Now, I ask you-and what I ask you I ask myself-do we love the Lord our God thus ? And if not, why not?

you

I do not ask you to tell me. I am not going to tell you what is in my heart; and I do not ask to tell me what is in yours. We are free Englishmen, who keep ourselves to ourselves, and think for ourselves, each man in the depths of his own heart; and who are the stronger and the wiser for not talking about our feelings to any man, priest or layman.

But ask yourselves, each of you~Do I love God? And if not, why not?

There are two reasons, I believe, which are, alas! very common. For one of them there are great excuses; for the other, there is no excuse whatsoever.

In the first place, too many find it difficult to love God, because they have not been taught that God is loveable, and worthy of their love.

They have been taught dark and hard doctrines, which have made them afraid of God.

They have been taught too many are taught still-not merely that God will punish the wicked, but that God will punish nine-tenths, or ninety-nine-hundredths of the human race. That he will send to endless torments not merely sinners who have rebelled against what they knew was right, and his command; who have stained themselves with crimes; who wilfully injured their fellow-creatures: but that he will do the same by little children, by innocent young girls, by honourable, respectable, moral men and women, because they are not what is called sensibly converted, or else what is called orthodox. They have been taught to look on God, not as a loving and merciful Father, but as a tyrant and a task-master, who watches to set down against them the slightest mishap or neglect; who is extreme to mark what is done amiss; who wills the death of a sinner. Often-strangest notion of all-they have been told that, though God intends to punish them, they must still love him, or they

will be punished—as if such a notion, so far from drawing them to God, could do anything but drive them from him. And it is no wonder if persons who have been taught in their youth such notions concerning God, find it difficult to love him. Who can be frightened or threatened into loving any being? How can we love any being who does not seem to us kind, merciful, amiable, loving? Our love must be called out by God's love. If we are to love God, it must be because he has first loved us.

But he has first loved us, my friends. The dark and cruel notions about God—which are too common, and have been too common in all ages are not what the world about us teaches, nor what Scripture teaches us either.

Look out on the world around you. What witness does it bear concerning the God who made it? Who made the sunshine, and the flowers, and singing birds, and little children, and all that causes the joy of this life? Let Christ himself speak, and his apostles. No one can say that their words are not true; that they were mistaken in their view of this

earth, or of God who gave it to us that it might bear witness of him.
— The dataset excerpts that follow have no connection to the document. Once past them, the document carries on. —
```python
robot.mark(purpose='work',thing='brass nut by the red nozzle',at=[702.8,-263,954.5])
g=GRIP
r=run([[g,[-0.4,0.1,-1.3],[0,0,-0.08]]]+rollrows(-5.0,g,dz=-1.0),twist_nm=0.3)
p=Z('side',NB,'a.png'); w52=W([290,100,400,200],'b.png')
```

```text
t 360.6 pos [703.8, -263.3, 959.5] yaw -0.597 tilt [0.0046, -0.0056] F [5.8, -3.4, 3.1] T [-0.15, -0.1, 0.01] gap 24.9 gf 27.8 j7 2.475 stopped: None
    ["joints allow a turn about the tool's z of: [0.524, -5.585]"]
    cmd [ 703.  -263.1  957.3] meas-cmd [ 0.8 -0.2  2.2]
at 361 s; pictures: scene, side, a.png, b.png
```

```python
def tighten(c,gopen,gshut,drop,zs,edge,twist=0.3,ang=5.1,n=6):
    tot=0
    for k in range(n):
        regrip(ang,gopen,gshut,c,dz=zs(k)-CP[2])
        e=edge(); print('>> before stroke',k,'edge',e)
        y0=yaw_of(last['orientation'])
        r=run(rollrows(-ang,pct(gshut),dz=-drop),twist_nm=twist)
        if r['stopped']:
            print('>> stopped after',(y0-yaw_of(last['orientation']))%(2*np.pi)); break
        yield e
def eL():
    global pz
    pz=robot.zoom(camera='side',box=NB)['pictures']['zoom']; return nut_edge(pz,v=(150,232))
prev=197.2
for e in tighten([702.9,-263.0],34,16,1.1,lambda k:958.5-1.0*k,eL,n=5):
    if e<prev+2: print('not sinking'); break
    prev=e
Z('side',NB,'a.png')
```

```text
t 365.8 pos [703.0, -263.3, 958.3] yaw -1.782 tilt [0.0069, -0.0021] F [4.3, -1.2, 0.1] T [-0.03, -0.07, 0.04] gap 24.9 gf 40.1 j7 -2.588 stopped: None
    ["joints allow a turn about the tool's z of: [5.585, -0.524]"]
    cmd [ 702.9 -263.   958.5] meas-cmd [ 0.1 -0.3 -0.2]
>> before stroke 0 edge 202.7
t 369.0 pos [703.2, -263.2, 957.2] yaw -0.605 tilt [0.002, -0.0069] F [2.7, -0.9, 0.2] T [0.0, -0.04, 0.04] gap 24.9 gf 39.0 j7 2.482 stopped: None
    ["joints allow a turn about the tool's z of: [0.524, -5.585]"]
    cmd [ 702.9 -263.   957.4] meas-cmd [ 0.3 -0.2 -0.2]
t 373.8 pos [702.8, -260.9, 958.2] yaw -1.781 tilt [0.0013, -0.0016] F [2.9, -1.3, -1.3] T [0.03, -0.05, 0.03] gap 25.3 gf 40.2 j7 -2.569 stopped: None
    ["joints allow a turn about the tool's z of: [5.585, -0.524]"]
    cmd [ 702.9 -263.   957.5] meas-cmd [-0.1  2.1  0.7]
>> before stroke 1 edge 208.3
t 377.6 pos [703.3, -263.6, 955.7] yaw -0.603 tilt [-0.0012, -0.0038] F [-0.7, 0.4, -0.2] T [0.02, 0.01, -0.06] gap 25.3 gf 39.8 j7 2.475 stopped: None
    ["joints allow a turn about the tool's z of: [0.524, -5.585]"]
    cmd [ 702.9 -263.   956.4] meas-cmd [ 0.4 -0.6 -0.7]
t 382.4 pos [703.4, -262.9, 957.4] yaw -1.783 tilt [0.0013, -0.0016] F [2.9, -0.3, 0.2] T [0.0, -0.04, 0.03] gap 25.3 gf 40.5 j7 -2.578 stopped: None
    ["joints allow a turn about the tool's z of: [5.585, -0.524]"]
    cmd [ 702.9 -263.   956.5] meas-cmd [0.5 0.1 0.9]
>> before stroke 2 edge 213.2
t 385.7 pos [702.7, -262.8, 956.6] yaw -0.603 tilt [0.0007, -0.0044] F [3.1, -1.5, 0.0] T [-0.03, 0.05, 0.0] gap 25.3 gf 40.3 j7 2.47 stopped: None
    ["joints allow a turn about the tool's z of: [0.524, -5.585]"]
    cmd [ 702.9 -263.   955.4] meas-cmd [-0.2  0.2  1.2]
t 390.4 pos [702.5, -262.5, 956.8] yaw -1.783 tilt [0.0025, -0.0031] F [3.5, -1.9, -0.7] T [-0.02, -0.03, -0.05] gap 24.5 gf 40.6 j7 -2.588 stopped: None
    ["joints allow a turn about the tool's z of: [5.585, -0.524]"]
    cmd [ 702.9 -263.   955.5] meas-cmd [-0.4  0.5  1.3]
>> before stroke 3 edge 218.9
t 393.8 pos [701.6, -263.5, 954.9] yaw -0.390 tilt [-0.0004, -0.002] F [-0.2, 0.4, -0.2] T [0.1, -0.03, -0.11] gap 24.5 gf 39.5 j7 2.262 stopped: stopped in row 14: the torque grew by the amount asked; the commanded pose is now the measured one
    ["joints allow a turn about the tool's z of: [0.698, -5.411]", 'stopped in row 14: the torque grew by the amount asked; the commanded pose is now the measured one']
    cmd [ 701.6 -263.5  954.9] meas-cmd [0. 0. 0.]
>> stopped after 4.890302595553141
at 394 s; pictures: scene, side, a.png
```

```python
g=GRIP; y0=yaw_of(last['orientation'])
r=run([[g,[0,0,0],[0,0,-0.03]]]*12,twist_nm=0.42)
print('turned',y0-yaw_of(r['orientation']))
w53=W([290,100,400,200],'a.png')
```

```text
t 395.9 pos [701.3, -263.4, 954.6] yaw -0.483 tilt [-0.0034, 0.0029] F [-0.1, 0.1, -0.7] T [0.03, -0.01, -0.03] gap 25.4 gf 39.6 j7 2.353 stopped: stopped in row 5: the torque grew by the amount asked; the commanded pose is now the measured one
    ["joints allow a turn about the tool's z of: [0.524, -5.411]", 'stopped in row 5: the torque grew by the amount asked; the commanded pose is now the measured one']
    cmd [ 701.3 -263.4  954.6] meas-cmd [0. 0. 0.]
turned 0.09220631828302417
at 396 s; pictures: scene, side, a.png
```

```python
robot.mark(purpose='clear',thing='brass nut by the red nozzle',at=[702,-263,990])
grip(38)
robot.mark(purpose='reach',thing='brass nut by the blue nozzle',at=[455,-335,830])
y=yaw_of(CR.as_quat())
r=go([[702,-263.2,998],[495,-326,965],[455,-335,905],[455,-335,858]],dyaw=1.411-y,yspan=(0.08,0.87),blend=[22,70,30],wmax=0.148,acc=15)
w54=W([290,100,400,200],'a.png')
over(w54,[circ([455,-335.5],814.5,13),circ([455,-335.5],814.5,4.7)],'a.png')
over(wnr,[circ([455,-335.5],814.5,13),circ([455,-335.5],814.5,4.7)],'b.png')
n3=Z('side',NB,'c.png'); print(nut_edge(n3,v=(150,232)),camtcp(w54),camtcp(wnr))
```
What said our Lord to the poor folk of Galilee, of whom the Scribes and the Pharisees, in their pride, said, 'This people, who knoweth not the law, is accursed.'-What said our Lord, very God of very God? He told them to look on the world around, and learn from it that they had in heaven not a tyrant, not a destroyer, but a Father; a Father in heaven who is perfect in this, that he causeth his sun to shine upon them, and is good to the unthankful and the evil.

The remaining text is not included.